Up in smoke
How smoking affects fertility in both men and women
We all know that smoking is a bad habit and it can put us at risk of heart, vascular and lung disease, as well as cancer. But, did you know that according to the Centers for Disease Control and Prevention (CDC), smoking can lead to fertility problems in both men and women? Additionally, numerous studies have shown that smokers take longer to conceive – but that’s just the tip of the iceberg!

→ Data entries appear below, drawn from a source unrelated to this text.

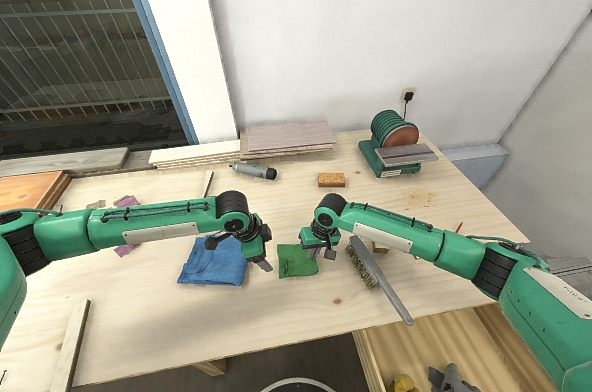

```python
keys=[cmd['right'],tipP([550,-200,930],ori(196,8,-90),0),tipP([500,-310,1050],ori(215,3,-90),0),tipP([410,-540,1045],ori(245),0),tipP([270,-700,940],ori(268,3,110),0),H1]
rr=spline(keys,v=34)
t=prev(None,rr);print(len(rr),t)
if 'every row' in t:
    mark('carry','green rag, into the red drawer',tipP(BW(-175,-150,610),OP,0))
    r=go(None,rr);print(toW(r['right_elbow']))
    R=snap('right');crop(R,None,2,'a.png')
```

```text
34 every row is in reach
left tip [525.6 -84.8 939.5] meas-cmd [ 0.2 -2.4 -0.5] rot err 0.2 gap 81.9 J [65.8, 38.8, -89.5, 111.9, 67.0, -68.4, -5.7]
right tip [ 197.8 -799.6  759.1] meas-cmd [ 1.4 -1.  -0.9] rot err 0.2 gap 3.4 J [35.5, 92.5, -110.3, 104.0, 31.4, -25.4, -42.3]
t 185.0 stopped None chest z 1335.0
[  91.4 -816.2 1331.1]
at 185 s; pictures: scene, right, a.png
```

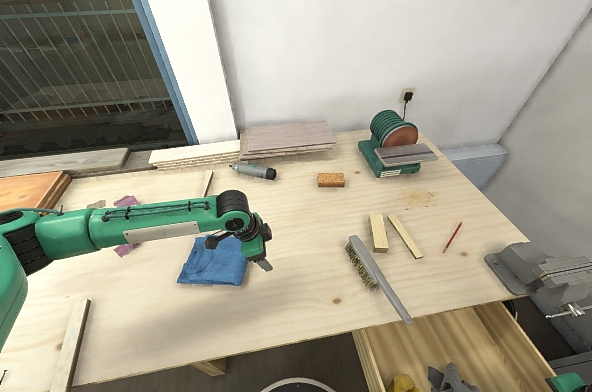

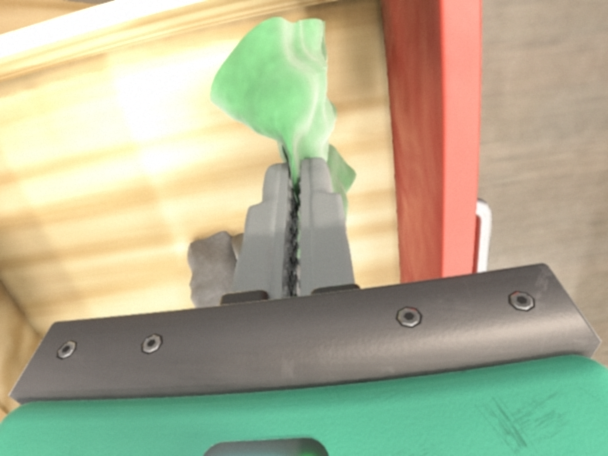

Cigarettes are so harmful because they contain over 7,000 chemicals, including formaldehyde, nicotine, cyanide and carbon monoxide. Needless to say, these chemicals are very harmful to the body and they can spread to all your internal organs. With regards to fertility, they can cause permanent damage to eggs, sperm and the genetic material they contain.
It comes as no surprise, therefore, that both male and female smokers have twice the risk of infertility as compared to non-smokers. According to the American Society for Reproductive Medicine (ASRM), available biological, experimental and epidemiological data shows that 13% of infertility cases may be attributable to smoking. Worse still, cigarettes are addictive and the more you smoke in a day, the higher your risk for fertility problems.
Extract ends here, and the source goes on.